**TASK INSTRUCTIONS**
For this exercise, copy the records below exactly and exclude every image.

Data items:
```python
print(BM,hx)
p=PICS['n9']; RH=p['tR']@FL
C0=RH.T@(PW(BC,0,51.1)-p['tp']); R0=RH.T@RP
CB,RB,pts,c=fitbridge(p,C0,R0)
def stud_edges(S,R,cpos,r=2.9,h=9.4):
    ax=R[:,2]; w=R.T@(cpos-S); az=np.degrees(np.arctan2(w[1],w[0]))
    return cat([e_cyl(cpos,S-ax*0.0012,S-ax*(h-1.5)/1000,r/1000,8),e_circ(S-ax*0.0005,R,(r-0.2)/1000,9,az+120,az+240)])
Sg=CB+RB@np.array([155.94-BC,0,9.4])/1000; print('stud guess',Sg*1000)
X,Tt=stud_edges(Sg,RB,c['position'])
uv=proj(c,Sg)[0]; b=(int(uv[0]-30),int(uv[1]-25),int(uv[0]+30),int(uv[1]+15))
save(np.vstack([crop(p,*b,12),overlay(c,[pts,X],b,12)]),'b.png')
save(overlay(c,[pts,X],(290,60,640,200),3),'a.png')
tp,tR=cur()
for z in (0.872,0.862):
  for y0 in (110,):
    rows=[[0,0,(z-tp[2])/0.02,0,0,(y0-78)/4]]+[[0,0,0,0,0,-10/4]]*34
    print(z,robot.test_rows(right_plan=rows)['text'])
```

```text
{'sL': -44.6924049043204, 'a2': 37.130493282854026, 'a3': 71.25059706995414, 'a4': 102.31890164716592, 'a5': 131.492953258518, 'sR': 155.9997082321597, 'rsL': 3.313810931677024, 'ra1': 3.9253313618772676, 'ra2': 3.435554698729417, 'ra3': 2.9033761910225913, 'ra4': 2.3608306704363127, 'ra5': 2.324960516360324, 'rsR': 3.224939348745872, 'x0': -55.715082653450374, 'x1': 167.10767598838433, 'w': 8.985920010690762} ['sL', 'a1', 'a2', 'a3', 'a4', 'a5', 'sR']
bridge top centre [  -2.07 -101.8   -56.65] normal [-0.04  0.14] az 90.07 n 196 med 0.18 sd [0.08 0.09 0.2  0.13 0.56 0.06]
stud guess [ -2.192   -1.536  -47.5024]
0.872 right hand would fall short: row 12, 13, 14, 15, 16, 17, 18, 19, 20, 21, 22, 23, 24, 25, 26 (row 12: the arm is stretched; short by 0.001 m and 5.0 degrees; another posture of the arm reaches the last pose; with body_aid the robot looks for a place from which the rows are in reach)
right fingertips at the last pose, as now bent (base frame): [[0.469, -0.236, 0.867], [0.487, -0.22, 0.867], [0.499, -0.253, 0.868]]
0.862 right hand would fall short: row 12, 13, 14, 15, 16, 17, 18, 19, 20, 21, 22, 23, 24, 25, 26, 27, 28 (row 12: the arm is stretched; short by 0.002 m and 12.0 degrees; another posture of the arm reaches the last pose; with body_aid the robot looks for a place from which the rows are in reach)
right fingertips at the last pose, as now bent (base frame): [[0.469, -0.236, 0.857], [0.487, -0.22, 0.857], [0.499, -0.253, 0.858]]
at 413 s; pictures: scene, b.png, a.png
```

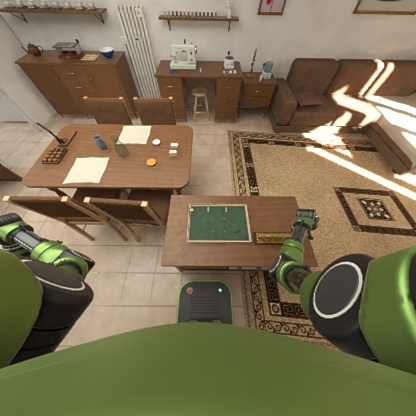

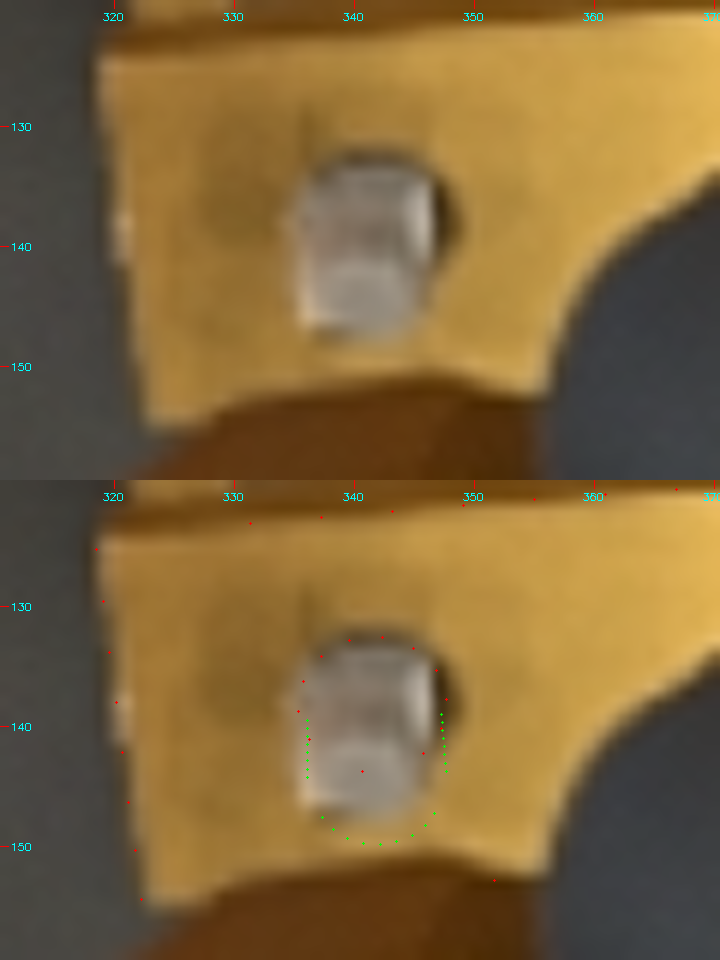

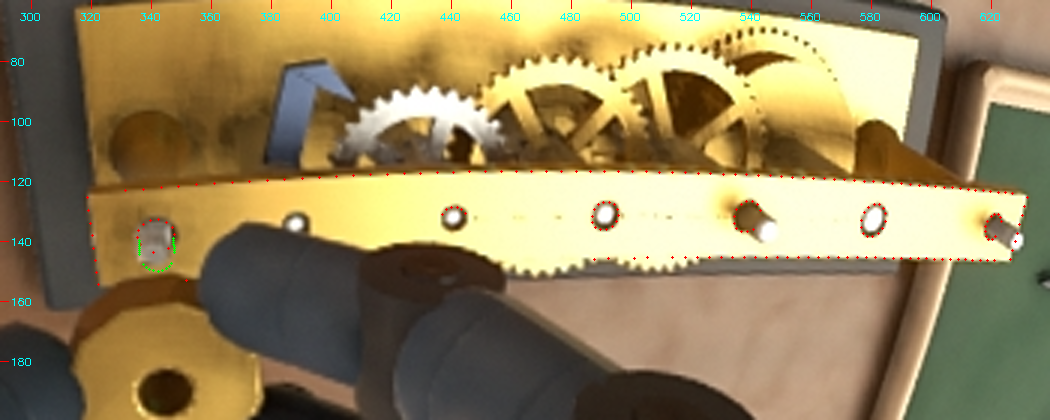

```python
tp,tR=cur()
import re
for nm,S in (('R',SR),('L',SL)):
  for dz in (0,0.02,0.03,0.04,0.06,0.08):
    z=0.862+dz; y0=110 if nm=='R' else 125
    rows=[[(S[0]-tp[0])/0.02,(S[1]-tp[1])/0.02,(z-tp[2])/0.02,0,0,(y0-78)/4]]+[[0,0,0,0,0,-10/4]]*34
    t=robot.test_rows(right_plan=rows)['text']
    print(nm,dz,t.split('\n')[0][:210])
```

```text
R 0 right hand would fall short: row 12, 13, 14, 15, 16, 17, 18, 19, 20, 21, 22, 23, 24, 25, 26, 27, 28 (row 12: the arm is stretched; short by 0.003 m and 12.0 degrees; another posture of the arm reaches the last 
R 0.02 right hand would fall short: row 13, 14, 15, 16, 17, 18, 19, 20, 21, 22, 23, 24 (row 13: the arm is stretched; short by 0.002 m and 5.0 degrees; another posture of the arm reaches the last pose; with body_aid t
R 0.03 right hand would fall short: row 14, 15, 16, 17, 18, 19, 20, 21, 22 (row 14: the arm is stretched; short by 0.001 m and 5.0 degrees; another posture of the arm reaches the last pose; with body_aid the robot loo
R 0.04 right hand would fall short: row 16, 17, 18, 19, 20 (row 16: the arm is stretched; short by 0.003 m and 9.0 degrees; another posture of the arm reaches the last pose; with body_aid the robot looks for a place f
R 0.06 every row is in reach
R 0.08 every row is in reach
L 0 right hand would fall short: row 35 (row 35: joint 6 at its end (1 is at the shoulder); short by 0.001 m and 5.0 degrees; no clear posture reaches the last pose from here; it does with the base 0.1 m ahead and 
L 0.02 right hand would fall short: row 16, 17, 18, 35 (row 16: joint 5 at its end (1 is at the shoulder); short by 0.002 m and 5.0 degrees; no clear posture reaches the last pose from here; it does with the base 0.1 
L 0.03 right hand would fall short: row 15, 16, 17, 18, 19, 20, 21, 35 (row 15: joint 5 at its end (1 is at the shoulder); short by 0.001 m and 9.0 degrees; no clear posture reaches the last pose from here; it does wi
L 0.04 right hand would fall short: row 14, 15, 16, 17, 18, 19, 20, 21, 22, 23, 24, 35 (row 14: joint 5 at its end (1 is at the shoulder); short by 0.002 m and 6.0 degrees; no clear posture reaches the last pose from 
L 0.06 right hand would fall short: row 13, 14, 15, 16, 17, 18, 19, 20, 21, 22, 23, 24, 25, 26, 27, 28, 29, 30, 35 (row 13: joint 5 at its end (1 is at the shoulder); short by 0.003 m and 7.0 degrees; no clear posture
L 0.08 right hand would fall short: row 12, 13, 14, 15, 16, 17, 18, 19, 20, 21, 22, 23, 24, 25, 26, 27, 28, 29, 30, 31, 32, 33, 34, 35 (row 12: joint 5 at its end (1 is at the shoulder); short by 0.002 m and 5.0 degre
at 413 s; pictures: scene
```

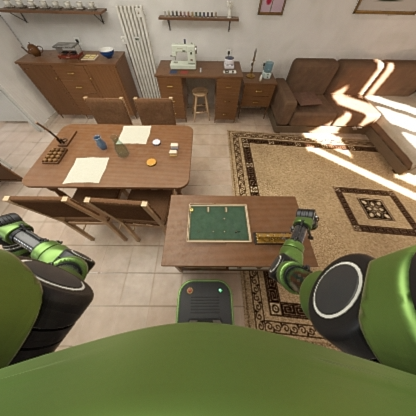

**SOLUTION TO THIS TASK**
```python
print(BM,hx)
p=PICS['n9']; RH=p['tR']@FL
C0=RH.T@(PW(BC,0,51.1)-p['tp']); R0=RH.T@RP
CB,RB,pts,c=fitbridge(p,C0,R0)
def stud_edges(S,R,cpos,r=2.9,h=9.4):
    ax=R[:,2]; w=R.T@(cpos-S); az=np.degrees(np.arctan2(w[1],w[0]))
    return cat([e_cyl(cpos,S-ax*0.0012,S-ax*(h-1.5)/1000,r/1000,8),e_circ(S-ax*0.0005,R,(r-0.2)/1000,9,az+120,az+240)])
Sg=CB+RB@np.array([155.94-BC,0,9.4])/1000; print('stud guess',Sg*1000)
X,Tt=stud_edges(Sg,RB,c['position'])
uv=proj(c,Sg)[0]; b=(int(uv[0]-30),int(uv[1]-25),int(uv[0]+30),int(uv[1]+15))
save(np.vstack([crop(p,*b,12),overlay(c,[pts,X],b,12)]),'b.png')
save(overlay(c,[pts,X],(290,60,640,200),3),'a.png')
tp,tR=cur()
for z in (0.872,0.862):
  for y0 in (110,):
    rows=[[0,0,(z-tp[2])/0.02,0,0,(y0-78)/4]]+[[0,0,0,0,0,-10/4]]*34
    print(z,robot.test_rows(right_plan=rows)['text'])
```

```text
{'sL': -44.6924049043204, 'a2': 37.130493282854026, 'a3': 71.25059706995414, 'a4': 102.31890164716592, 'a5': 131.492953258518, 'sR': 155.9997082321597, 'rsL': 3.313810931677024, 'ra1': 3.9253313618772676, 'ra2': 3.435554698729417, 'ra3': 2.9033761910225913, 'ra4': 2.3608306704363127, 'ra5': 2.324960516360324, 'rsR': 3.224939348745872, 'x0': -55.715082653450374, 'x1': 167.10767598838433, 'w': 8.985920010690762} ['sL', 'a1', 'a2', 'a3', 'a4', 'a5', 'sR']
bridge top centre [  -2.07 -101.8   -56.65] normal [-0.04  0.14] az 90.07 n 196 med 0.18 sd [0.08 0.09 0.2  0.13 0.56 0.06]
stud guess [ -2.192   -1.536  -47.5024]
0.872 right hand would fall short: row 12, 13, 14, 15, 16, 17, 18, 19, 20, 21, 22, 23, 24, 25, 26 (row 12: the arm is stretched; short by 0.001 m and 5.0 degrees; another posture of the arm reaches the last pose; with body_aid the robot looks for a place from which the rows are in reach)
right fingertips at the last pose, as now bent (base frame): [[0.469, -0.236, 0.867], [0.487, -0.22, 0.867], [0.499, -0.253, 0.868]]
0.862 right hand would fall short: row 12, 13, 14, 15, 16, 17, 18, 19, 20, 21, 22, 23, 24, 25, 26, 27, 28 (row 12: the arm is stretched; short by 0.002 m and 12.0 degrees; another posture of the arm reaches the last pose; with body_aid the robot looks for a place from which the rows are in reach)
right fingertips at the last pose, as now bent (base frame): [[0.469, -0.236, 0.857], [0.487, -0.22, 0.857], [0.499, -0.253, 0.858]]
at 413 s; pictures: scene, b.png, a.png
```




```python
tp,tR=cur()
import re
for nm,S in (('R',SR),('L',SL)):
  for dz in (0,0.02,0.03,0.04,0.06,0.08):
    z=0.862+dz; y0=110 if nm=='R' else 125
    rows=[[(S[0]-tp[0])/0.02,(S[1]-tp[1])/0.02,(z-tp[2])/0.02,0,0,(y0-78)/4]]+[[0,0,0,0,0,-10/4]]*34
    t=robot.test_rows(right_plan=rows)['text']
    print(nm,dz,t.split('\n')[0][:210])
```

```text
R 0 right hand would fall short: row 12, 13, 14, 15, 16, 17, 18, 19, 20, 21, 22, 23, 24, 25, 26, 27, 28 (row 12: the arm is stretched; short by 0.003 m and 12.0 degrees; another posture of the arm reaches the last 
R 0.02 right hand would fall short: row 13, 14, 15, 16, 17, 18, 19, 20, 21, 22, 23, 24 (row 13: the arm is stretched; short by 0.002 m and 5.0 degrees; another posture of the arm reaches the last pose; with body_aid t
R 0.03 right hand would fall short: row 14, 15, 16, 17, 18, 19, 20, 21, 22 (row 14: the arm is stretched; short by 0.001 m and 5.0 degrees; another posture of the arm reaches the last pose; with body_aid the robot loo
R 0.04 right hand would fall short: row 16, 17, 18, 19, 20 (row 16: the arm is stretched; short by 0.003 m and 9.0 degrees; another posture of the arm reaches the last pose; with body_aid the robot looks for a place f
R 0.06 every row is in reach
R 0.08 every row is in reach
L 0 right hand would fall short: row 35 (row 35: joint 6 at its end (1 is at the shoulder); short by 0.001 m and 5.0 degrees; no clear posture reaches the last pose from here; it does with the base 0.1 m ahead and 
L 0.02 right hand would fall short: row 16, 17, 18, 35 (row 16: joint 5 at its end (1 is at the shoulder); short by 0.002 m and 5.0 degrees; no clear posture reaches the last pose from here; it does with the base 0.1 
L 0.03 right hand would fall short: row 15, 16, 17, 18, 19, 20, 21, 35 (row 15: joint 5 at its end (1 is at the shoulder); short by 0.001 m and 9.0 degrees; no clear posture reaches the last pose from here; it does wi
L 0.04 right hand would fall short: row 14, 15, 16, 17, 18, 19, 20, 21, 22, 23, 24, 35 (row 14: joint 5 at its end (1 is at the shoulder); short by 0.002 m and 6.0 degrees; no clear posture reaches the last pose from 
L 0.06 right hand would fall short: row 13, 14, 15, 16, 17, 18, 19, 20, 21, 22, 23, 24, 25, 26, 27, 28, 29, 30, 35 (row 13: joint 5 at its end (1 is at the shoulder); short by 0.003 m and 7.0 degrees; no clear posture
L 0.08 right hand would fall short: row 12, 13, 14, 15, 16, 17, 18, 19, 20, 21, 22, 23, 24, 25, 26, 27, 28, 29, 30, 31, 32, 33, 34, 35 (row 12: joint 5 at its end (1 is at the shoulder); short by 0.002 m and 5.0 degre
at 413 s; pictures: scene
```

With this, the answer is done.